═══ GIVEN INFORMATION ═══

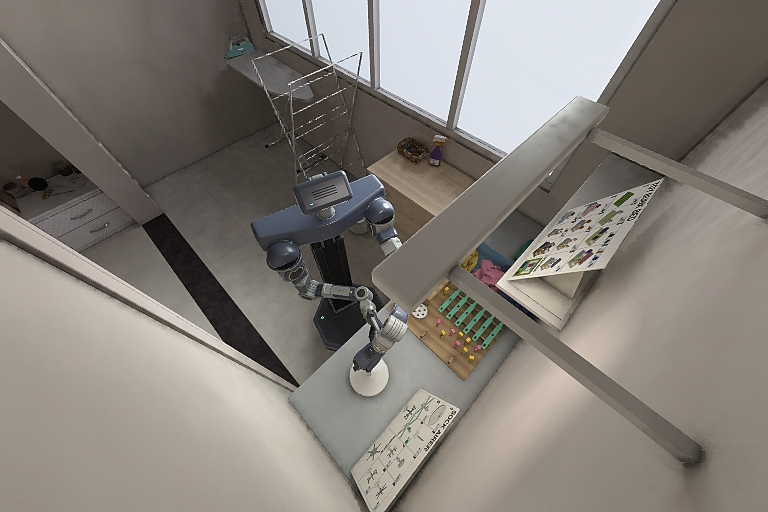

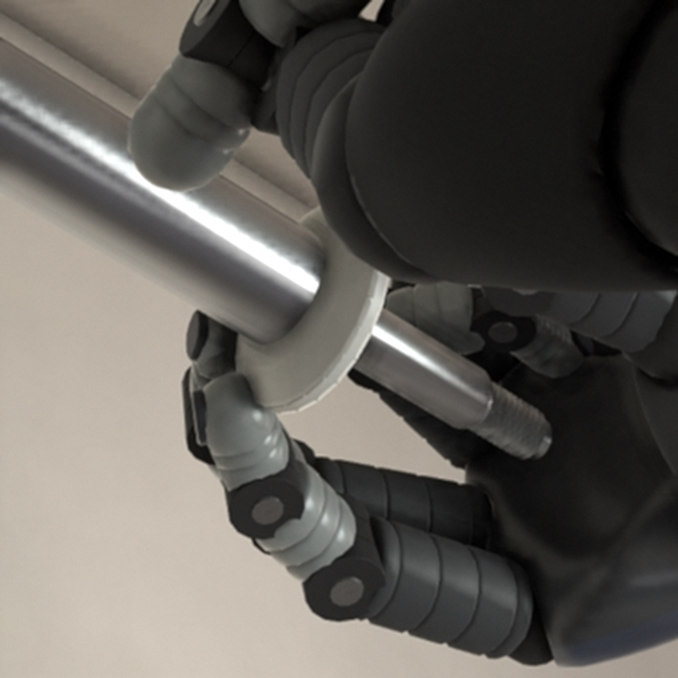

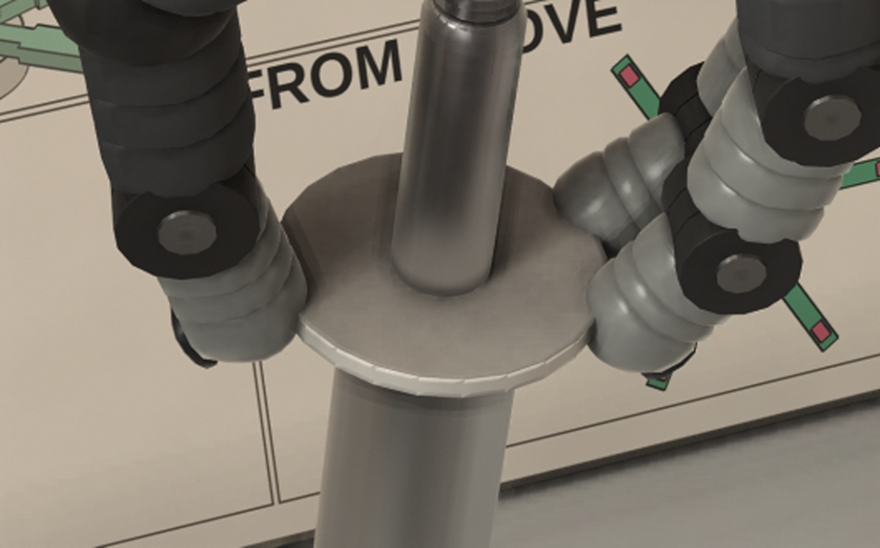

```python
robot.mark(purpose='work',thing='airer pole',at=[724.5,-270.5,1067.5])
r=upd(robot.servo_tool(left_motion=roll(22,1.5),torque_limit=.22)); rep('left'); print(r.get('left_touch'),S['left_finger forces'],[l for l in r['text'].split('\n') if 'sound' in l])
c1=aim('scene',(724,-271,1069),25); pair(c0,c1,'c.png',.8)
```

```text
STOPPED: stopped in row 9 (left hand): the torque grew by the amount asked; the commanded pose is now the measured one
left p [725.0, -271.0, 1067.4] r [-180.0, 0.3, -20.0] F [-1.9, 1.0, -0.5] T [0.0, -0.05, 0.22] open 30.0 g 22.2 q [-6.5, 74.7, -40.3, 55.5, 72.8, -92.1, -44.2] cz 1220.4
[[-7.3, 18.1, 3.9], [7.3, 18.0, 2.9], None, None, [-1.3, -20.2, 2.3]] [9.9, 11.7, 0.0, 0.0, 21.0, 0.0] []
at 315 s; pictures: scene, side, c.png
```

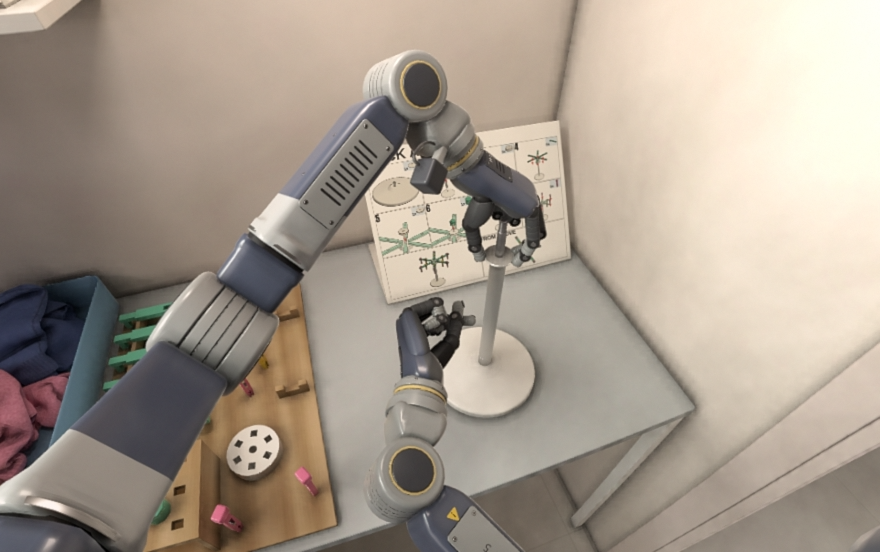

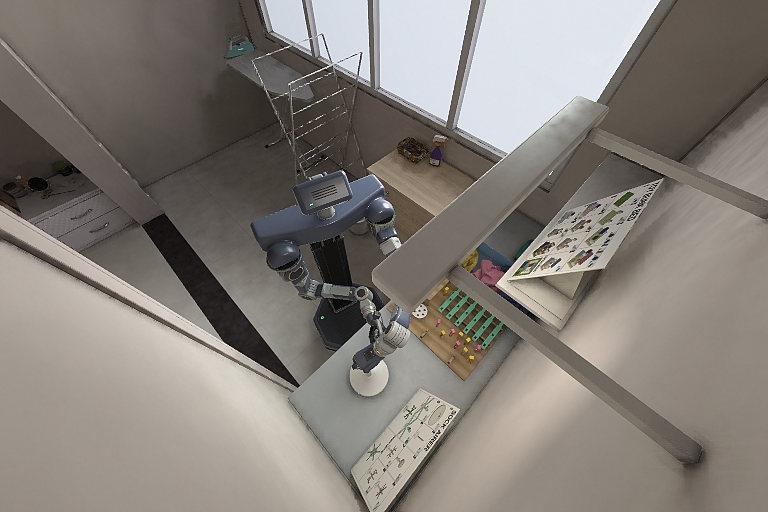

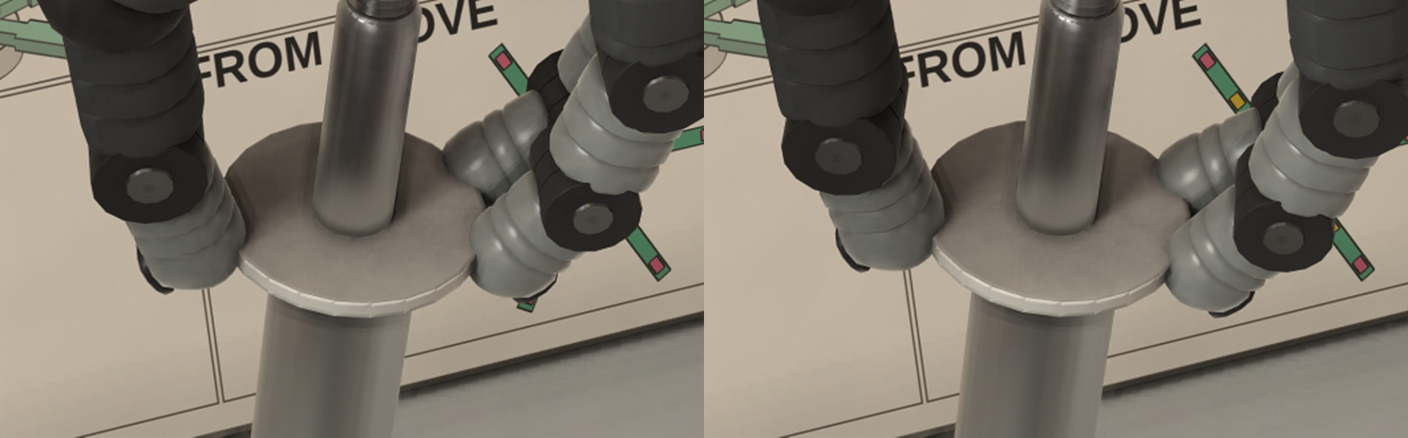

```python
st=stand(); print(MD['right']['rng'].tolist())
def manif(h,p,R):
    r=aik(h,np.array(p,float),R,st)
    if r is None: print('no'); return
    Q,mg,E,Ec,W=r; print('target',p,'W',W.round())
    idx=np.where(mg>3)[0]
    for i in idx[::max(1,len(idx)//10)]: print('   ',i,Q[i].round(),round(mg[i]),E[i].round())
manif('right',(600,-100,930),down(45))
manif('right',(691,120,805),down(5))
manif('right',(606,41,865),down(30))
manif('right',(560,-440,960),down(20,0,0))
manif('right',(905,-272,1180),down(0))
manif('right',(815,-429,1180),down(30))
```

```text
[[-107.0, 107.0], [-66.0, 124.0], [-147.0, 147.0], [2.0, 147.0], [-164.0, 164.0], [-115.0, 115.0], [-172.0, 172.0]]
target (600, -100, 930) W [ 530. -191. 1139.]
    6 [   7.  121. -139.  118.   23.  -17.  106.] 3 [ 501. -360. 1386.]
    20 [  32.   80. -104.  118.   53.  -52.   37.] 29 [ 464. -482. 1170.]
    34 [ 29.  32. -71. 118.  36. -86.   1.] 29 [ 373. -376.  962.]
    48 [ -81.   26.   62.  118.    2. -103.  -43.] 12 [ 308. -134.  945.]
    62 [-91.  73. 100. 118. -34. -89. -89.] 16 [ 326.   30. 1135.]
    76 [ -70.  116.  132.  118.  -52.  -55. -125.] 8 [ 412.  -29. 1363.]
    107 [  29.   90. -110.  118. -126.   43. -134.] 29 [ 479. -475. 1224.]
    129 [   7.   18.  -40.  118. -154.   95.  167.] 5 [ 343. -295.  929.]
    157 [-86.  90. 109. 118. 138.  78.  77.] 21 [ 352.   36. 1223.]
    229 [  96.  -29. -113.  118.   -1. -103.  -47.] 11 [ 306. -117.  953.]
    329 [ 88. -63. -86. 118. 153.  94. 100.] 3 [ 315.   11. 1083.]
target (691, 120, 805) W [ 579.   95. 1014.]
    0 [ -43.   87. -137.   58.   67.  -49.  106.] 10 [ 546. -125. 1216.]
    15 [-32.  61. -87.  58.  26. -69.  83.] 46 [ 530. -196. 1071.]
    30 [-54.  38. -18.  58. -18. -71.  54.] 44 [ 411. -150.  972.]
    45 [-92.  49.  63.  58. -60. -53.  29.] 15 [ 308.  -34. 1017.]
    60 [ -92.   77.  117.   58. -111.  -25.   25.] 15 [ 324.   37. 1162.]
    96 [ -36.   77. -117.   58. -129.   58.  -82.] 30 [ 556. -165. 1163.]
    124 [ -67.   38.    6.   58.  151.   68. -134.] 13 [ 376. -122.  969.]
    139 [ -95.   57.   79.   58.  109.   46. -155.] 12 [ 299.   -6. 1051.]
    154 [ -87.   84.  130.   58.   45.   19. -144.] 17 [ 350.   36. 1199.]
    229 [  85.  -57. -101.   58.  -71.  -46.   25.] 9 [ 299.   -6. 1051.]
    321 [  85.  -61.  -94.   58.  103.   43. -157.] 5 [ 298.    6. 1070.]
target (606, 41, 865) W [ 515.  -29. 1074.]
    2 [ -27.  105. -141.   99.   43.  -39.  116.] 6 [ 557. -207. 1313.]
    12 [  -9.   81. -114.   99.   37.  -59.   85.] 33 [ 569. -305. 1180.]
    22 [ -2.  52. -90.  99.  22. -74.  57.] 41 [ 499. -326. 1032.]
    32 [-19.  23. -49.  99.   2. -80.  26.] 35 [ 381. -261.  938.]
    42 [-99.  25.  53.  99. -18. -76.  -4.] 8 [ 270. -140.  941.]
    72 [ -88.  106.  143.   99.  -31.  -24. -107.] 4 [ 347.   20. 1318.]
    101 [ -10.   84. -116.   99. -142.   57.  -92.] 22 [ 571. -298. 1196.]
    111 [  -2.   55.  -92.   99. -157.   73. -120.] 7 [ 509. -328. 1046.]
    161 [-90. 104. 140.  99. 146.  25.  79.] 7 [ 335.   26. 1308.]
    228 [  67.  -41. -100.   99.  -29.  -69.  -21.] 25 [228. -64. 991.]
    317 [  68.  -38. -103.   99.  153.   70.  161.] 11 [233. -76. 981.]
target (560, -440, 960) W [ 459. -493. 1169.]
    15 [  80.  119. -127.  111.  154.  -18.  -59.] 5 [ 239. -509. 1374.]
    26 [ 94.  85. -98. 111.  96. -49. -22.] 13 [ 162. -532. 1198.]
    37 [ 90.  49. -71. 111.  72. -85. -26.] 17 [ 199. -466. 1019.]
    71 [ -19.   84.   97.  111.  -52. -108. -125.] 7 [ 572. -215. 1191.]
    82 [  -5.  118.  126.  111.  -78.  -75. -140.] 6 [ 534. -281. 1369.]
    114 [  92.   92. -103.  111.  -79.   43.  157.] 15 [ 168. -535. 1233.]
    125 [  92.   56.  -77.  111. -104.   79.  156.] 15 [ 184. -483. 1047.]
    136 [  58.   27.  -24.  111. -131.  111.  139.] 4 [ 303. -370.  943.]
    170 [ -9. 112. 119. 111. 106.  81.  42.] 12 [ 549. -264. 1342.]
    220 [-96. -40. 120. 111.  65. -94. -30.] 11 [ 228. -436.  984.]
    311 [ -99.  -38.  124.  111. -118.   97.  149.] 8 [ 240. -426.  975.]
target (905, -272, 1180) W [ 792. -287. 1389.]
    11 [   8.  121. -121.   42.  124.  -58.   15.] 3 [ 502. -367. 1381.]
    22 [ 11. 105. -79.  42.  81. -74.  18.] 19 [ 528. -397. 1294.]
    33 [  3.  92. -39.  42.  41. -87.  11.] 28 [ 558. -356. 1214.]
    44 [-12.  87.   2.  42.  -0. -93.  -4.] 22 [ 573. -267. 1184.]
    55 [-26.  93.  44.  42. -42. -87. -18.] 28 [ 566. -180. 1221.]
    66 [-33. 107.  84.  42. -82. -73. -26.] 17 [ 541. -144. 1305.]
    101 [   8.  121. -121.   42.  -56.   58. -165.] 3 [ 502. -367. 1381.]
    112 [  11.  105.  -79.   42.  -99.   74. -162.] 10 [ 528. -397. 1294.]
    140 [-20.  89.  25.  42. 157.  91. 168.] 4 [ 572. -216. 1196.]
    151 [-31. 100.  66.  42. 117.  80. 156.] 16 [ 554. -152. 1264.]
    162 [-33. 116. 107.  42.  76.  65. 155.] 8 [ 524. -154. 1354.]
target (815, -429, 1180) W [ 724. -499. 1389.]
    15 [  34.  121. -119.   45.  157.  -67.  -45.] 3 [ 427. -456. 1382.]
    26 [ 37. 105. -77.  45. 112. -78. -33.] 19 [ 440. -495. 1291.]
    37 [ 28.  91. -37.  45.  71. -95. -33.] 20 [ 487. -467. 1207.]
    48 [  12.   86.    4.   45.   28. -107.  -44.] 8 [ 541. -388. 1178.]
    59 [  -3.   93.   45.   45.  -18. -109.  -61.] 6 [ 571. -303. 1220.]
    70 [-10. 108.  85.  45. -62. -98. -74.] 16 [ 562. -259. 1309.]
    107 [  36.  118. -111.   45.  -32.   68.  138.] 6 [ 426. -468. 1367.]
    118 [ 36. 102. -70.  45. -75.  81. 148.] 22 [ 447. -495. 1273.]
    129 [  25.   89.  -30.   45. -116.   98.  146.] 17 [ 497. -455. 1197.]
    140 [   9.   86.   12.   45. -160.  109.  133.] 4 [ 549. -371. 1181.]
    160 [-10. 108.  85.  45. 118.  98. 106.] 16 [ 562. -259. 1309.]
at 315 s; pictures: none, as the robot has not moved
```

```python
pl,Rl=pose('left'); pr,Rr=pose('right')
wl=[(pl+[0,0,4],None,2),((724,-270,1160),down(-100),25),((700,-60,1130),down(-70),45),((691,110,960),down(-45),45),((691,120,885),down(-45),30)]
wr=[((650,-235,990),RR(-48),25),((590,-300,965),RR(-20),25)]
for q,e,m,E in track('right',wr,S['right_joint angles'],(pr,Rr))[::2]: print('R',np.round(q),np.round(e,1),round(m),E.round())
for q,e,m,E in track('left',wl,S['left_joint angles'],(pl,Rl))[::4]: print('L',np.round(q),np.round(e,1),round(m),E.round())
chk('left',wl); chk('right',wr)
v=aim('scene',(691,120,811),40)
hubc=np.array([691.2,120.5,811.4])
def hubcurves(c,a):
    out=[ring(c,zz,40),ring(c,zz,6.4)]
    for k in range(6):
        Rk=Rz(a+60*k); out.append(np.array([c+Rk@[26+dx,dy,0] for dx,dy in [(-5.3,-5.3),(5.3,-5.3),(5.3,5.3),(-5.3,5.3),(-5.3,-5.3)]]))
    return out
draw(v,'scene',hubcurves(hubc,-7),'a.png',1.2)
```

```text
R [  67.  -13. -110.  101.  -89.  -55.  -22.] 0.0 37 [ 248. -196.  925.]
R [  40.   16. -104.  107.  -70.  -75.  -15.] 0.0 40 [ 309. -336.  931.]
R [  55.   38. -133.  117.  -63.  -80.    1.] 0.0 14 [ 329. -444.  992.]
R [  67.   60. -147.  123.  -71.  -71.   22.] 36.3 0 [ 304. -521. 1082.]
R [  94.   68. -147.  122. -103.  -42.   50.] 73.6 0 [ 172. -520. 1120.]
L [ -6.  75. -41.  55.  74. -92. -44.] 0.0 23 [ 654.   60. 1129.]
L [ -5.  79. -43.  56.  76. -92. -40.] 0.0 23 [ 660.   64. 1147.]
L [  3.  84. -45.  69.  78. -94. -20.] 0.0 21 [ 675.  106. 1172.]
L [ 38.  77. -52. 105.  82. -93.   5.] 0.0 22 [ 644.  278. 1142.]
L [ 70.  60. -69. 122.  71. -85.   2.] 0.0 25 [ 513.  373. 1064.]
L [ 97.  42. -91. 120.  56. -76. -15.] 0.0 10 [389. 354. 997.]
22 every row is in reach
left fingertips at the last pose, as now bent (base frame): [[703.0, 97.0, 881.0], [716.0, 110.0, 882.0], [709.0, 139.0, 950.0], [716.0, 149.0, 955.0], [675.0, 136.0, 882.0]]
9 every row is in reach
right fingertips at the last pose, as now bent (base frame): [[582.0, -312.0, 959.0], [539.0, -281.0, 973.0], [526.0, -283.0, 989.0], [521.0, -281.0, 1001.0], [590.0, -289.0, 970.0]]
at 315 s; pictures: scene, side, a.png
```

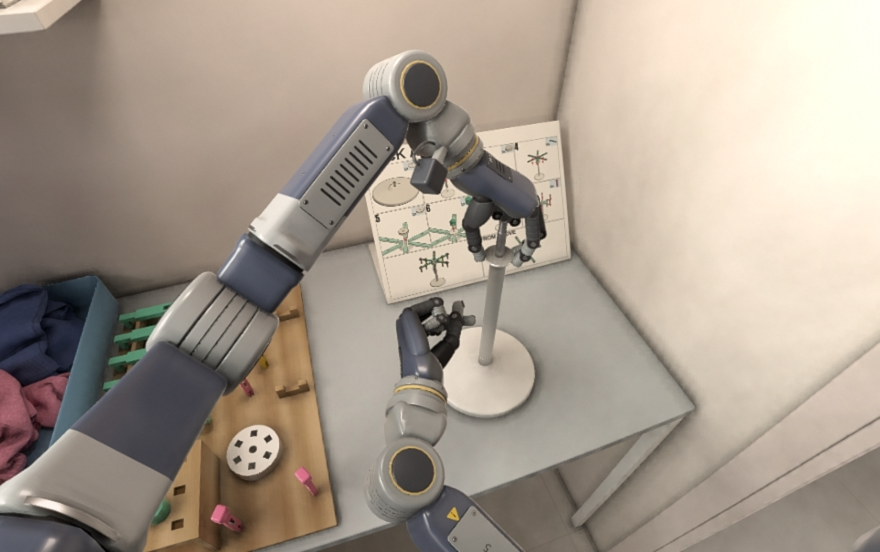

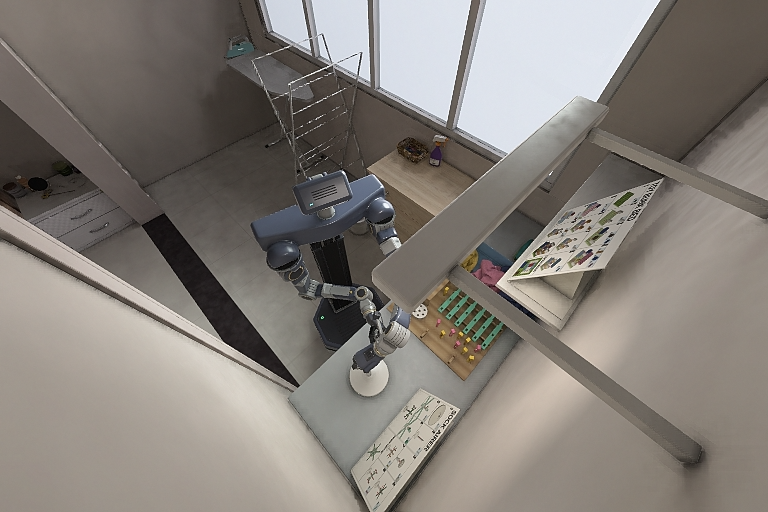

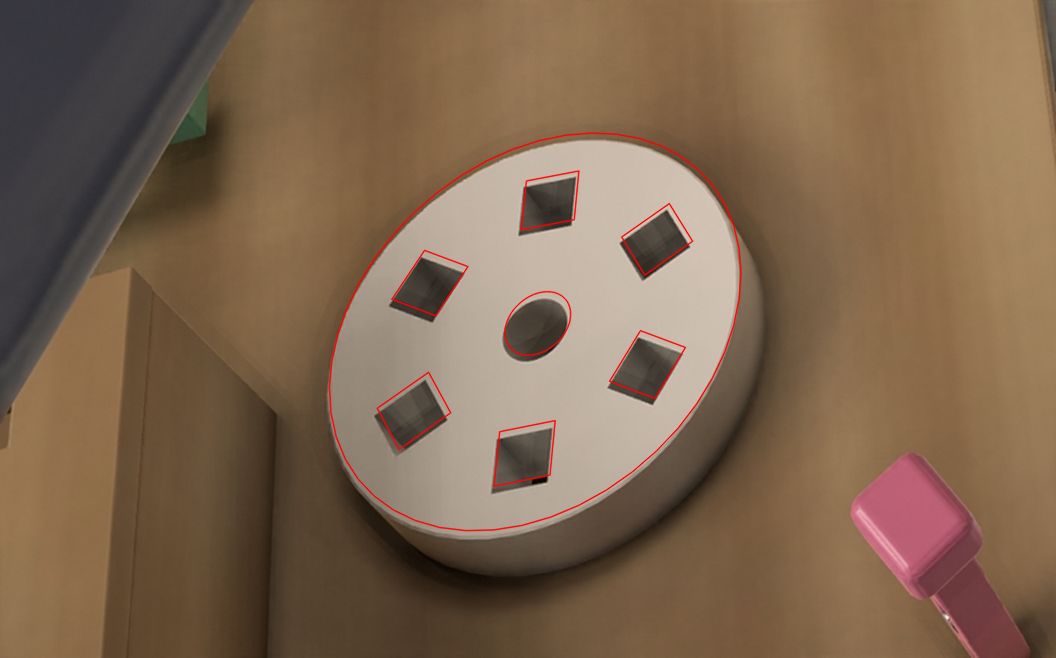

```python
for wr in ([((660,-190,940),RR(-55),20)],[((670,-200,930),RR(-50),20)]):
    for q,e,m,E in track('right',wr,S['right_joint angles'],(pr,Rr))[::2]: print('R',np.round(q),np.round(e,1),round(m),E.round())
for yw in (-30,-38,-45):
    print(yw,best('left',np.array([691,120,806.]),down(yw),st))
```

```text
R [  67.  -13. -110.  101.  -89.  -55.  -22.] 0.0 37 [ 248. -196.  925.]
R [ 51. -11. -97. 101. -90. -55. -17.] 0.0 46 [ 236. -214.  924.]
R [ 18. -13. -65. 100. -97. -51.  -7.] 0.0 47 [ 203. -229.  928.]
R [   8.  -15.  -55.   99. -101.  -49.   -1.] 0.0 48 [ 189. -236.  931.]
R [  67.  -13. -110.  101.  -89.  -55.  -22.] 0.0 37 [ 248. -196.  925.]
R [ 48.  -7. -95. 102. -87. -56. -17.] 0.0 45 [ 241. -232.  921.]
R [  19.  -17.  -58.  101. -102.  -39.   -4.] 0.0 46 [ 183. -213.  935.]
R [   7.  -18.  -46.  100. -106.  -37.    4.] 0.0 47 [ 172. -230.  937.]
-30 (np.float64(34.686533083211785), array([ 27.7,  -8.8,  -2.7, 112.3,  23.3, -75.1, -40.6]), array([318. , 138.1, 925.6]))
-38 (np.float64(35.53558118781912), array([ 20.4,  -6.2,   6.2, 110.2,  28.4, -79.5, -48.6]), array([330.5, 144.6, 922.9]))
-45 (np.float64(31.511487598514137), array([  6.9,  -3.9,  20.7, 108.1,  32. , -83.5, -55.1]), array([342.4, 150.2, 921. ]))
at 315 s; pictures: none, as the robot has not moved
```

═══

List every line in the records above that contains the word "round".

    Q,mg,E,Ec,W=r; print('target',p,'W',W.round())
    for i in idx[::max(1,len(idx)//10)]: print('   ',i,Q[i].round(),round(mg[i]),E[i].round())
for q,e,m,E in track('right',wr,S['right_joint angles'],(pr,Rr))[::2]: print('R',np.round(q),np.round(e,1),round(m),E.round())
for q,e,m,E in track('left',wl,S['left_joint angles'],(pl,Rl))[::4]: print('L',np.round(q),np.round(e,1),round(m),E.round())
    for q,e,m,E in track('right',wr,S['right_joint angles'],(pr,Rr))[::2]: print('R',np.round(q),np.round(e,1),round(m),E.round())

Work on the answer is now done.